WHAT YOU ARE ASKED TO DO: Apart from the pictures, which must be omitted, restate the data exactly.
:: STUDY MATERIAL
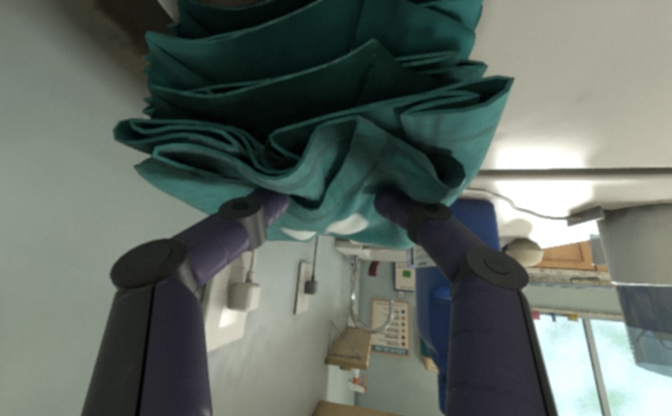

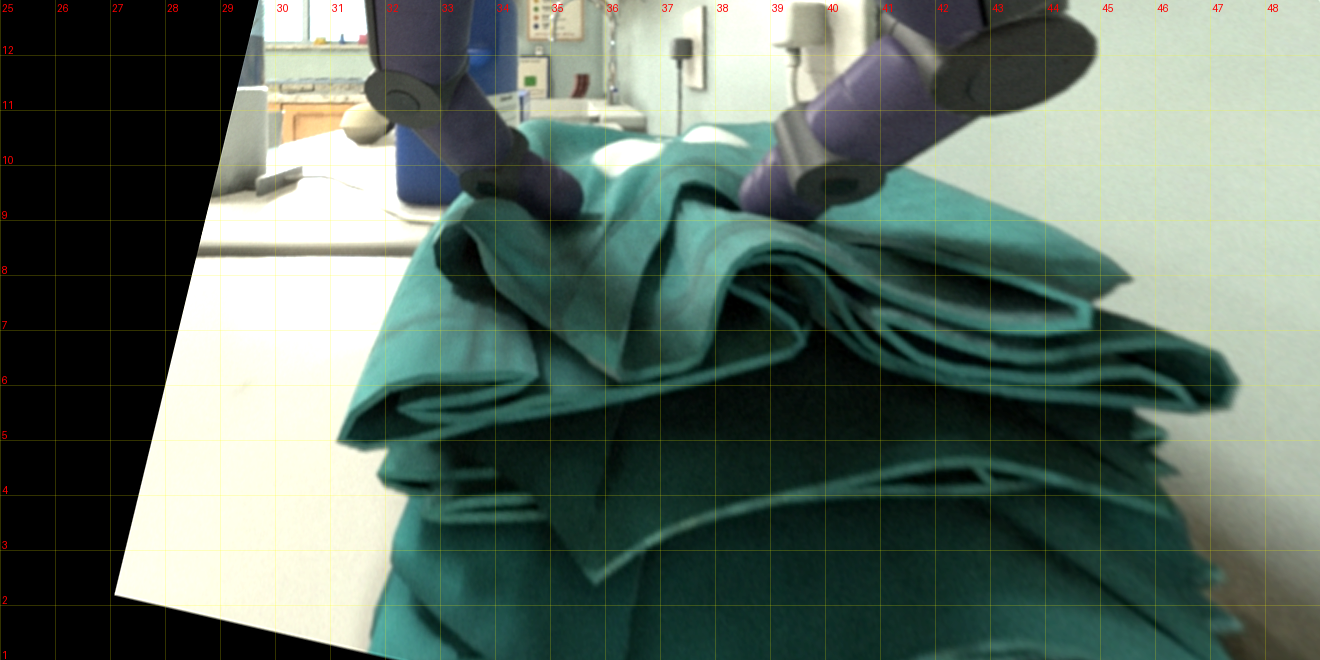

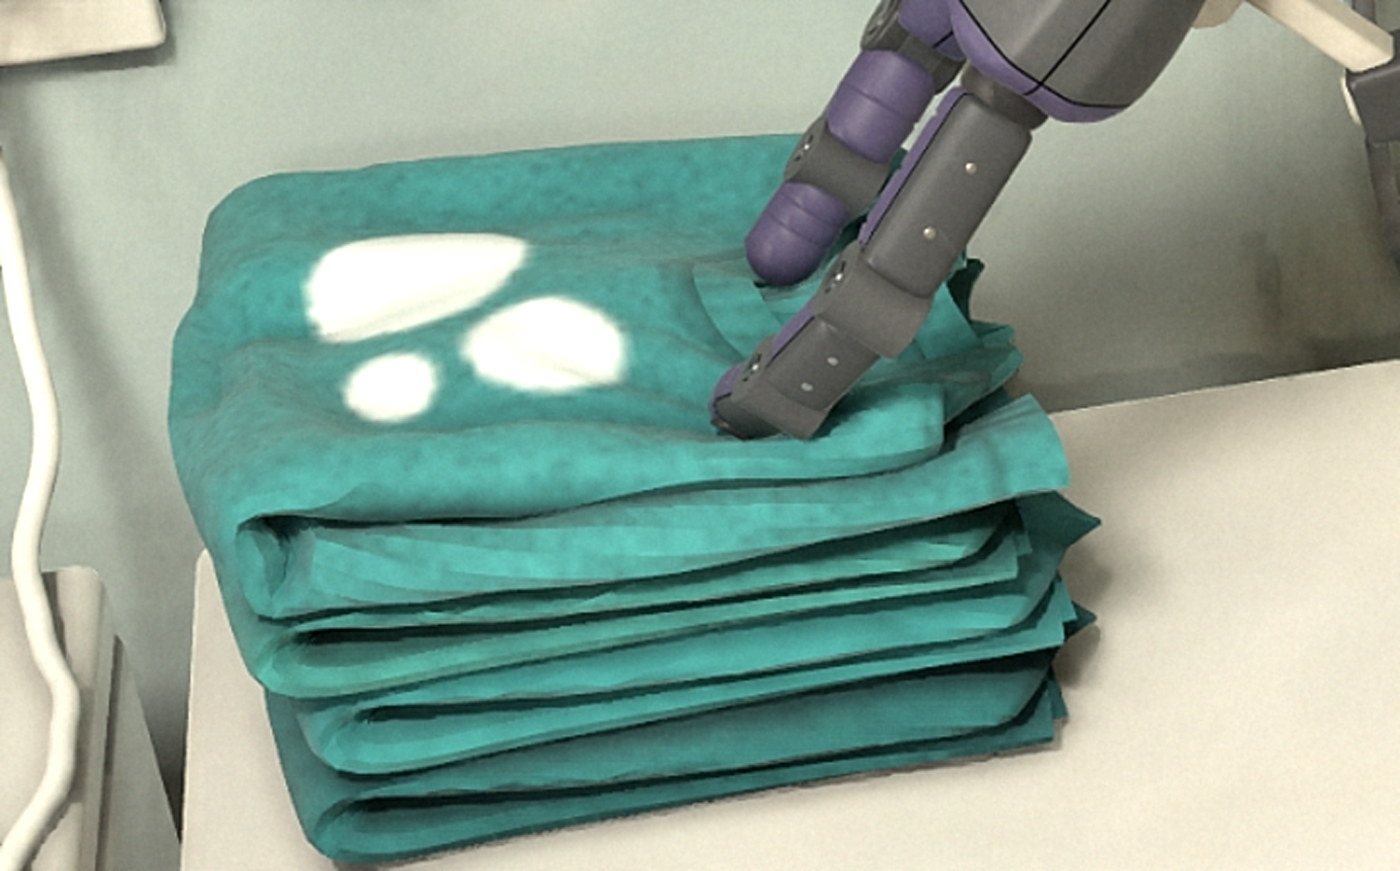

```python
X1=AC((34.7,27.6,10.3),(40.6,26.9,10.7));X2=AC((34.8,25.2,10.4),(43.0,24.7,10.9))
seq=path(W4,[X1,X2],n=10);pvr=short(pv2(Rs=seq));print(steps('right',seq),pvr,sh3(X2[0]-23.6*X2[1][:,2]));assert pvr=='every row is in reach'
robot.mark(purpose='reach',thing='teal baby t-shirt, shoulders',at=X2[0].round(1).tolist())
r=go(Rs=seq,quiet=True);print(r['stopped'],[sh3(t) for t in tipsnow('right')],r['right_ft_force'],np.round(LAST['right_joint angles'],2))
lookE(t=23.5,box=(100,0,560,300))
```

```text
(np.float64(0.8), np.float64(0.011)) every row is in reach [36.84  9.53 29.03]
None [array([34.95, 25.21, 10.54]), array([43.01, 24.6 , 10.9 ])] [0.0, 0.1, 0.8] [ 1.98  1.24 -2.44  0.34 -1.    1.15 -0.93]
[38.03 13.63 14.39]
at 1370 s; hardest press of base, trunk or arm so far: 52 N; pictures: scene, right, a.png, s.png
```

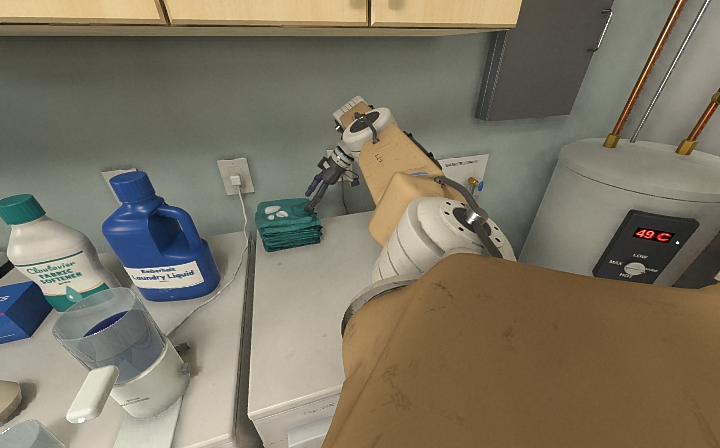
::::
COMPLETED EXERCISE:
```python
X1=AC((34.7,27.6,10.3),(40.6,26.9,10.7));X2=AC((34.8,25.2,10.4),(43.0,24.7,10.9))
seq=path(W4,[X1,X2],n=10);pvr=short(pv2(Rs=seq));print(steps('right',seq),pvr,sh3(X2[0]-23.6*X2[1][:,2]));assert pvr=='every row is in reach'
robot.mark(purpose='reach',thing='teal baby t-shirt, shoulders',at=X2[0].round(1).tolist())
r=go(Rs=seq,quiet=True);print(r['stopped'],[sh3(t) for t in tipsnow('right')],r['right_ft_force'],np.round(LAST['right_joint angles'],2))
lookE(t=23.5,box=(100,0,560,300))
```

```text
(np.float64(0.8), np.float64(0.011)) every row is in reach [36.84  9.53 29.03]
None [array([34.95, 25.21, 10.54]), array([43.01, 24.6 , 10.9 ])] [0.0, 0.1, 0.8] [ 1.98  1.24 -2.44  0.34 -1.    1.15 -0.93]
[38.03 13.63 14.39]
at 1370 s; hardest press of base, trunk or arm so far: 52 N; pictures: scene, right, a.png, s.png
```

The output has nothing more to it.